Херц заговорил о Сербии, террористических группировках и криминальных сообществах в Европе.
– Какие к черту группировки? Мы же знаем, кто он, – прервал его в третий или четвертый раз Берггрен.
– Если мы схватим Петровича сейчас, все его сообщники растворятся через пару часов, а они нам нужны, – возразил Херц. – Так всегда и бывает. Зачем нам облегчать им жизнь?
Полицейские за столом согласно закивали бы, если бы Херц не был новичком в этом деле.
– Похоже, он прав, – наконец сказала Турн.
– Если у нас уже есть имя главного преступника, хотя еще даже двенадцати часов не прошло, предлагаю поработать еще столько же, – продолжил Херц с самодовольной улыбкой. – Может быть, нам удастся найти их всех?
* * *
Собрание завершилось, и все разбрелись кто куда. Турн с Берггреном отправились в кабинет Каролин, где снова погрузились в горы материалов, полученные в результате шпионской работы. Они решили сосредоточиться на огромном количестве имен, которые называл Зоран Петрович.

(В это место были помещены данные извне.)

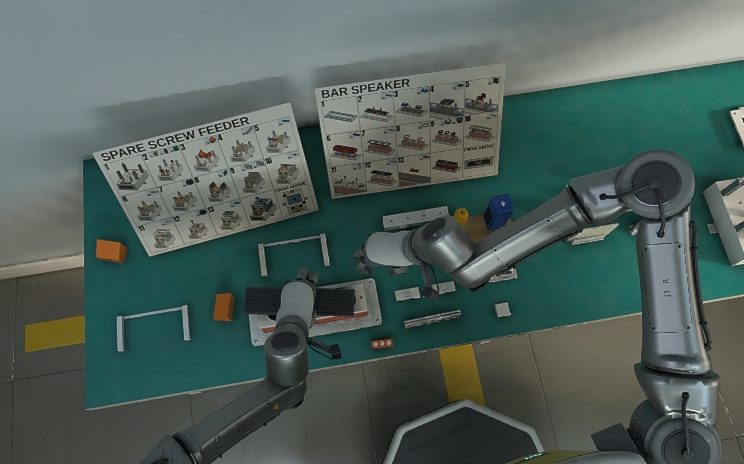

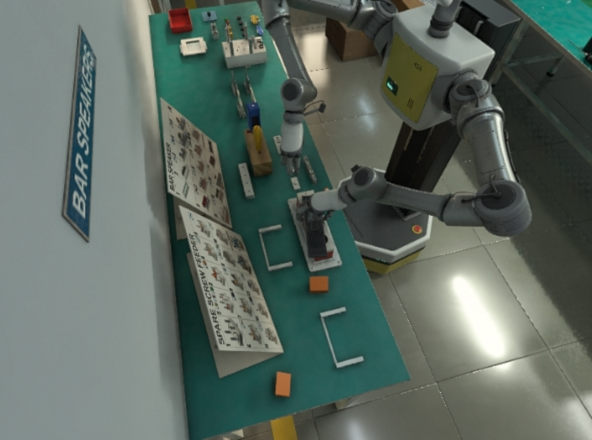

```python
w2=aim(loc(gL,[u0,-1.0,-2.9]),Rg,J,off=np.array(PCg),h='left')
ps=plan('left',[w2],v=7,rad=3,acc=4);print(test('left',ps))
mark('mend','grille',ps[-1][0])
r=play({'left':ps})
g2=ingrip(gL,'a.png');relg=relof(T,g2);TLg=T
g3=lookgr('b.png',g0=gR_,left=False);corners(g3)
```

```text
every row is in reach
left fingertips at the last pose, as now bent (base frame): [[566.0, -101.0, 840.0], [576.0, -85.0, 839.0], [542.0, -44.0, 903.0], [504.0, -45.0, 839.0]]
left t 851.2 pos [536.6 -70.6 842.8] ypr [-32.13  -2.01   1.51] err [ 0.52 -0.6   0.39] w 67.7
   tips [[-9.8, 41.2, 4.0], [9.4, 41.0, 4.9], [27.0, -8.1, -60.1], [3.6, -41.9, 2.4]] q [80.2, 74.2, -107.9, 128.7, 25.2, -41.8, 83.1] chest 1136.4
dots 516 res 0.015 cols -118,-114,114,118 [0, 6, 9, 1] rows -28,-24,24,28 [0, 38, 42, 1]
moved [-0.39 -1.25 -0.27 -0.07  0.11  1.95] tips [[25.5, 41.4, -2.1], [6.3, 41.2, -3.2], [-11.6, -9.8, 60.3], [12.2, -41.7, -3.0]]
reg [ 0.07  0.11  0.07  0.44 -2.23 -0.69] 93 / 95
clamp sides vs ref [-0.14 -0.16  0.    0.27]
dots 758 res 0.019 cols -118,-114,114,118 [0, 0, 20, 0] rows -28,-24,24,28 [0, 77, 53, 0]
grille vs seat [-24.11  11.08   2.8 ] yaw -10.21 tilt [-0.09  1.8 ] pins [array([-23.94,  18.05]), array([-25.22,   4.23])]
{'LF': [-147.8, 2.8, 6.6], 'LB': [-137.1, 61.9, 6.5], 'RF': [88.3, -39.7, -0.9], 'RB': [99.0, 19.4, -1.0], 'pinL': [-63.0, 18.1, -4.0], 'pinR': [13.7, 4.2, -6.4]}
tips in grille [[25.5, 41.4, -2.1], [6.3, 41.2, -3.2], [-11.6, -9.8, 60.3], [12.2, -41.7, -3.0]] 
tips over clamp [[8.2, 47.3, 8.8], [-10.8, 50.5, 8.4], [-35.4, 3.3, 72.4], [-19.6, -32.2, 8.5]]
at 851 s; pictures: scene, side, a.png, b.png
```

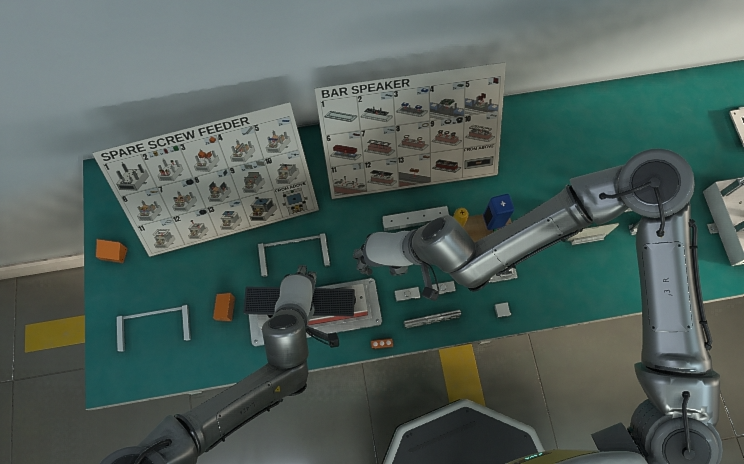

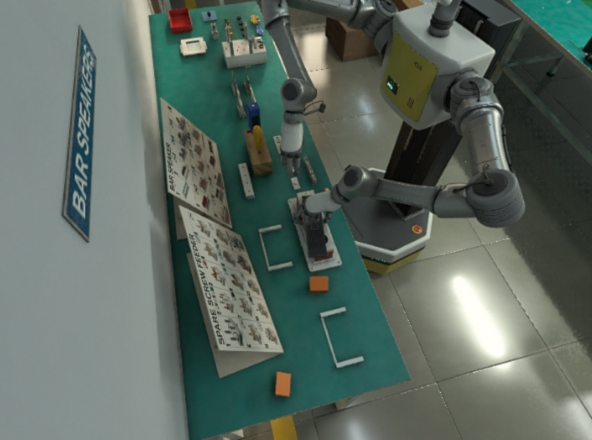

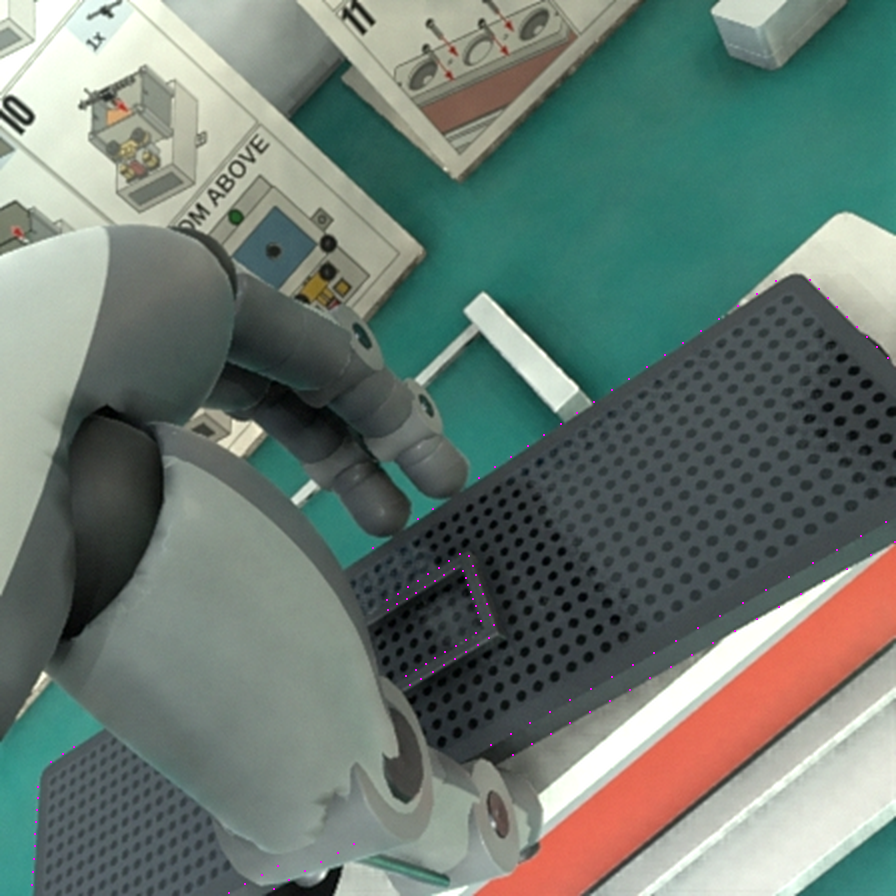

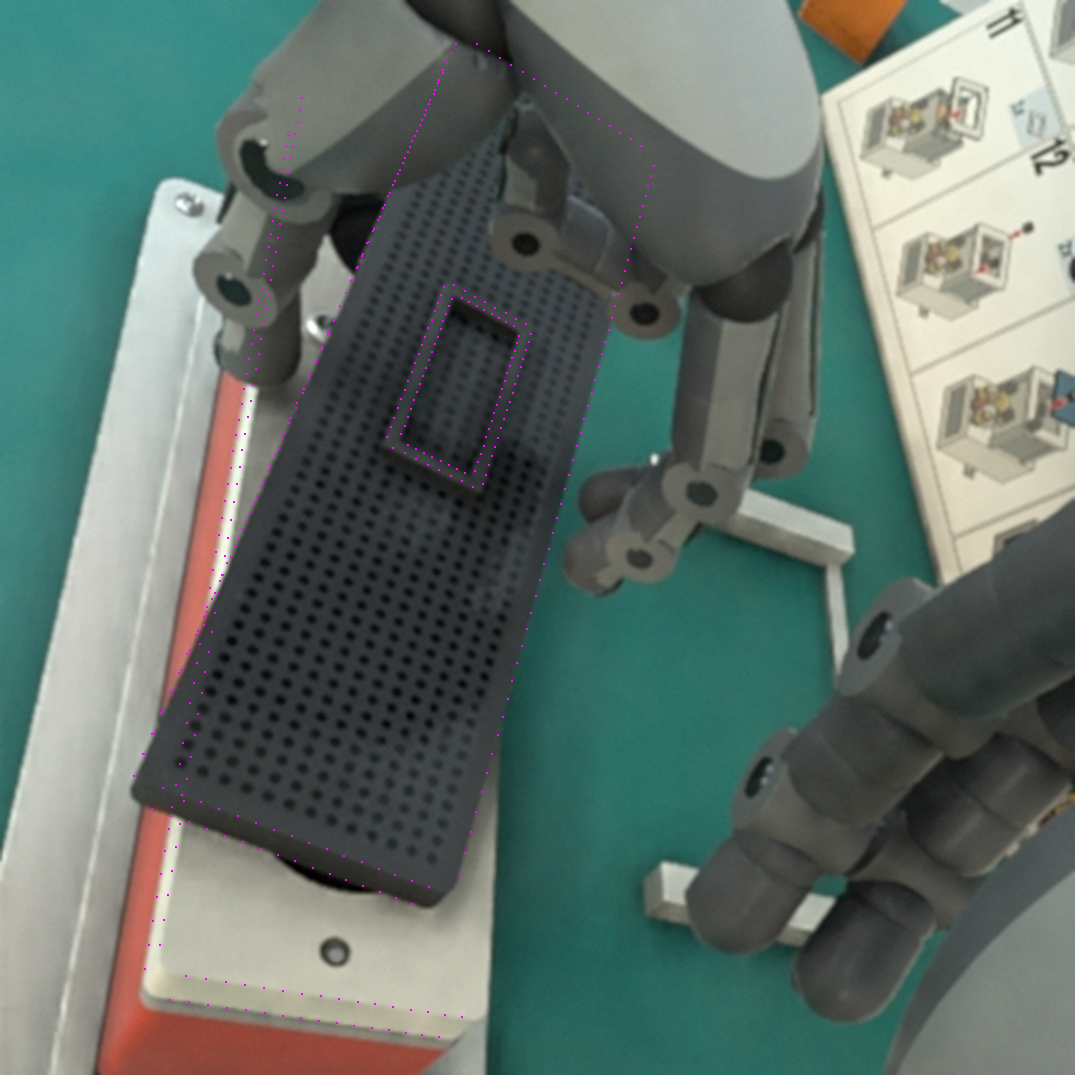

Они составили два отдельных списка: один – список уже известных преступников, второй – людей, которые ранее не привлекались к ответственности. Это оказалось нелегким делом: со всеми этими проклятыми кличками и кодовыми словами списки получились неопределенными и длинными – больше сотни имен в каждом. К тому же, их то и дело отвлекали сотрудники других отделов, которые хотели обсудить свои выводы. В этой ситуации все воспринимали Турн, как эксперта по Петровичу. Каролин хотелось поскорее отделаться от них и продолжить работу со списками, но она, как обычно боясь показаться недружелюбной, терпеливо уделяла время каждому, кто просовывал голову в ее кабинет с просьбами о помощи.
Во время монолога юного дарования из одной из групп по расследованию особо тяжких преступлений Турн наконец не выдержала и, накинув тонкую курточку, висевшую на спинке стула, вышла из кабинета. Без единого слова. На сегодня хватит. На часах было больше восьми вечера, и Кунгсхольмен уже окутала тьма.